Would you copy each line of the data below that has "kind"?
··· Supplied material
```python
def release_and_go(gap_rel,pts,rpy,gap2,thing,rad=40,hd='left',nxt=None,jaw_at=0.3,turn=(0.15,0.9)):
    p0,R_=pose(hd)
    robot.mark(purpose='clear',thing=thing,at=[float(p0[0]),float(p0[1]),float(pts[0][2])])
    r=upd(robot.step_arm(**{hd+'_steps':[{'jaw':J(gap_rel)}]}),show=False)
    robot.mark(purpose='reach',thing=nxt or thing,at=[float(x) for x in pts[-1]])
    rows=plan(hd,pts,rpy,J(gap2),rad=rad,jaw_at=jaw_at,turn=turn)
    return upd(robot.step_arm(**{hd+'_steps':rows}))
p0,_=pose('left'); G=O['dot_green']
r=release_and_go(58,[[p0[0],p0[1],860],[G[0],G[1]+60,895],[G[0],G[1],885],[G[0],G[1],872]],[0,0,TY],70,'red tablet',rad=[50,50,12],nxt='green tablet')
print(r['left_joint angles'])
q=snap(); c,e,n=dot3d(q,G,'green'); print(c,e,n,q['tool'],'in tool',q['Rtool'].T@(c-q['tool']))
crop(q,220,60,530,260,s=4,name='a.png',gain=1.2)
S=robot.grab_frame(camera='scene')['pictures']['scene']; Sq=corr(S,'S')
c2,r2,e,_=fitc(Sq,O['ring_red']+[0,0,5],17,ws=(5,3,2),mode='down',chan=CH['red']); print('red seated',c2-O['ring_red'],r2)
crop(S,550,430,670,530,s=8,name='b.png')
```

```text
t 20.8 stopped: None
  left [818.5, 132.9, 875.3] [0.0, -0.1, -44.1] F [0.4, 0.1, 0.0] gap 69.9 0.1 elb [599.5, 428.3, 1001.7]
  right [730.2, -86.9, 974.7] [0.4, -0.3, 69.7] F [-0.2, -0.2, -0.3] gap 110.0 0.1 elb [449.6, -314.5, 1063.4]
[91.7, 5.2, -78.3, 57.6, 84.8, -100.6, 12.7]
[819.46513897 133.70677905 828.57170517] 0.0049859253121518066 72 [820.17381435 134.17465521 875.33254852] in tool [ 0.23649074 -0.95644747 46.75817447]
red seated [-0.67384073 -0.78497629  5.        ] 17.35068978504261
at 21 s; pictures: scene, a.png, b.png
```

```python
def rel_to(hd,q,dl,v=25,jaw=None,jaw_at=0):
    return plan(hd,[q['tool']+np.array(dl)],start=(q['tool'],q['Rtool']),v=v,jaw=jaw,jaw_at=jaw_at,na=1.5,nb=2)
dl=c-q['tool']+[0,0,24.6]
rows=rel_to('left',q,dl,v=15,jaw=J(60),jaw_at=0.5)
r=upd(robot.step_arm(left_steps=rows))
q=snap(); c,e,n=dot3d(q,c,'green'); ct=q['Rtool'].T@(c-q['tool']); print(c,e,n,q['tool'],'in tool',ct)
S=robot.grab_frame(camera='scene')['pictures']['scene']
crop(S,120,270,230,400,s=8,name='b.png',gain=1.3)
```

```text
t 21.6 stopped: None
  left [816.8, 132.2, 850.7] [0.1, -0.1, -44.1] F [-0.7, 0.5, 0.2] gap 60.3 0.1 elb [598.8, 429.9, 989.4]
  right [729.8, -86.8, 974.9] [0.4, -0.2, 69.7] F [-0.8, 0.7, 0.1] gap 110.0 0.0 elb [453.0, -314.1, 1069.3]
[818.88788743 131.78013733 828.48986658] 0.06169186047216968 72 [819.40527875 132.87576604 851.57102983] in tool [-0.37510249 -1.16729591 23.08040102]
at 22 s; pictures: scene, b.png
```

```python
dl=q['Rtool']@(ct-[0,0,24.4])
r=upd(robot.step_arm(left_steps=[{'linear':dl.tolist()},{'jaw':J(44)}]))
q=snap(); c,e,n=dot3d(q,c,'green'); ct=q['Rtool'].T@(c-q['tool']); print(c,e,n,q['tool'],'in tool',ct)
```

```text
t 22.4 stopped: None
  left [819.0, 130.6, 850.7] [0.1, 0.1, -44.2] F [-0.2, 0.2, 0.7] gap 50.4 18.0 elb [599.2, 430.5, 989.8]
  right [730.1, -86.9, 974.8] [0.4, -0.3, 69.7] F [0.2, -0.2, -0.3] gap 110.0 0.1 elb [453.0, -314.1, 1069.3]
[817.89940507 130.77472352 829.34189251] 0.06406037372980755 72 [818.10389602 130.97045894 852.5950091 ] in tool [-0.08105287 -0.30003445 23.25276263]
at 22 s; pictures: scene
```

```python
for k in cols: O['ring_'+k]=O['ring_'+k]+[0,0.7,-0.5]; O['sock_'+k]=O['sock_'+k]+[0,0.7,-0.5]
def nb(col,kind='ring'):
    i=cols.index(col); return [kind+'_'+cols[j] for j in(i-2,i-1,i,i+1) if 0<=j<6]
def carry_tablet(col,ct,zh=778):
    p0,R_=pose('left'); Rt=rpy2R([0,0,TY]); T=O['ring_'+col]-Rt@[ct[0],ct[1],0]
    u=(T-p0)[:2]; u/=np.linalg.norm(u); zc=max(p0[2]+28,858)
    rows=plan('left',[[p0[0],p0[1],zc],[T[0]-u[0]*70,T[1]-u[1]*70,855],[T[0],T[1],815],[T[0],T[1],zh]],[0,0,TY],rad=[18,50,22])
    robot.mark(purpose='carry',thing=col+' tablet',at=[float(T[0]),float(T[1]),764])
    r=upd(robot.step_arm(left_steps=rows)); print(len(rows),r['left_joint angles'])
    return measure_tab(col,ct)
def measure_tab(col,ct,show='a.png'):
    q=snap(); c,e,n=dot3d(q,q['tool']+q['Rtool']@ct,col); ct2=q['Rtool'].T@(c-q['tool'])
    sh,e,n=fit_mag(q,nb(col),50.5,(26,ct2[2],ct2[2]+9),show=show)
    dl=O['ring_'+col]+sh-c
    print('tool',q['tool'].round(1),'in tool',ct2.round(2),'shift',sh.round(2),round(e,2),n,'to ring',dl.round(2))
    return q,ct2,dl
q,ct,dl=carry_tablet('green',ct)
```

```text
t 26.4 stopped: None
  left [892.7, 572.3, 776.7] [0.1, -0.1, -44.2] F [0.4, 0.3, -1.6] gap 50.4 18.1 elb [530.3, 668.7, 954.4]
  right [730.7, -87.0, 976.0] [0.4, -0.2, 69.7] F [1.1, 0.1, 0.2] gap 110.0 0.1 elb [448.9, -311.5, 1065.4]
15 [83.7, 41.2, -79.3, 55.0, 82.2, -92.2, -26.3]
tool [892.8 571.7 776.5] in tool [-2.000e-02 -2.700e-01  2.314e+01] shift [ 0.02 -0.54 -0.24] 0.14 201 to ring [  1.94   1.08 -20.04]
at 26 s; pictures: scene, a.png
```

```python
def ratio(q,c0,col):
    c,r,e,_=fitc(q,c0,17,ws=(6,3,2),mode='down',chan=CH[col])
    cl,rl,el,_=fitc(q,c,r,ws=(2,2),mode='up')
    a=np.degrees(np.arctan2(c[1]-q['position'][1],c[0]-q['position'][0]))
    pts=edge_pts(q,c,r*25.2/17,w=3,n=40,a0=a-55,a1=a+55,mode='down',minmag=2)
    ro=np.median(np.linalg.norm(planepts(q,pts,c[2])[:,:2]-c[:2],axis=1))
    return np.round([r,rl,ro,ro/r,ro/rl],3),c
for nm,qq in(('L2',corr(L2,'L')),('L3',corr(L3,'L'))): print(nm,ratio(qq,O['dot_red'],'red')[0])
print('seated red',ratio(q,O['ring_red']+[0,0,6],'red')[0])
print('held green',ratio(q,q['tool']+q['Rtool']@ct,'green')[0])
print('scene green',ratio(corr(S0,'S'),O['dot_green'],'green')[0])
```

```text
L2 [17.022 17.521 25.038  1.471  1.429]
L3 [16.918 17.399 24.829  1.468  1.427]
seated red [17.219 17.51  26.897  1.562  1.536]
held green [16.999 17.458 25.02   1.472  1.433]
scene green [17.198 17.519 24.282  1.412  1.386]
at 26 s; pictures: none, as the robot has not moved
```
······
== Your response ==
def nb(col,kind='ring'):
    i=cols.index(col); return [kind+'_'+cols[j] for j in(i-2,i-1,i,i+1) if 0<=j<6]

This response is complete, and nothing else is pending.